Оставшись один, Рошаль уселся на подоконник и принялся глядеть на безучастную к людским проблемам Сену.
«Складная история про обманутого воздыхателя. Служанка, конечно, будет все отрицать, — думал Рошаль. — Но ведь она будет все отрицать и если продала чертово письмо, и если в глаза его не видела! Странный мсье, якобы служивший в полиции, назначающий встречу в клубах дыма и таинственном полумраке — вот, по сути, единственная зацепка. Можно предположить, что отвергнутый поклонник из ревности дал поручение оборотистому другу продать компрометирующее письмо в газету? Можно. Но для чего продавцу такие меры предосторожности?

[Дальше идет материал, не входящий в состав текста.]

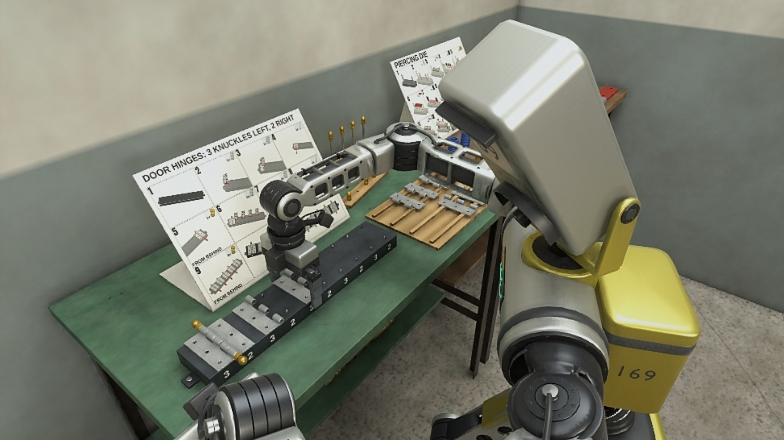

Вряд ли он мог всерьез опасаться мести со стороны тяжелобольного мужа мадам Завьяловой, да и людей Згурского — тоже. Повод для мести совсем как в женских романах. Сейчас Завьялова все ожесточенно и гневно отрицает. Говорит, что не видела Рафаилова иначе, как на светских приемах, и муж, похоже, склонен ей верить. Была ли она любовницей миллионера или нет — неизвестно. Но без заработка певицы бывший генерал Кандауров попросту окажется в нищенском положении. Что-то во всем этом деле есть ненатуральное. Но что?»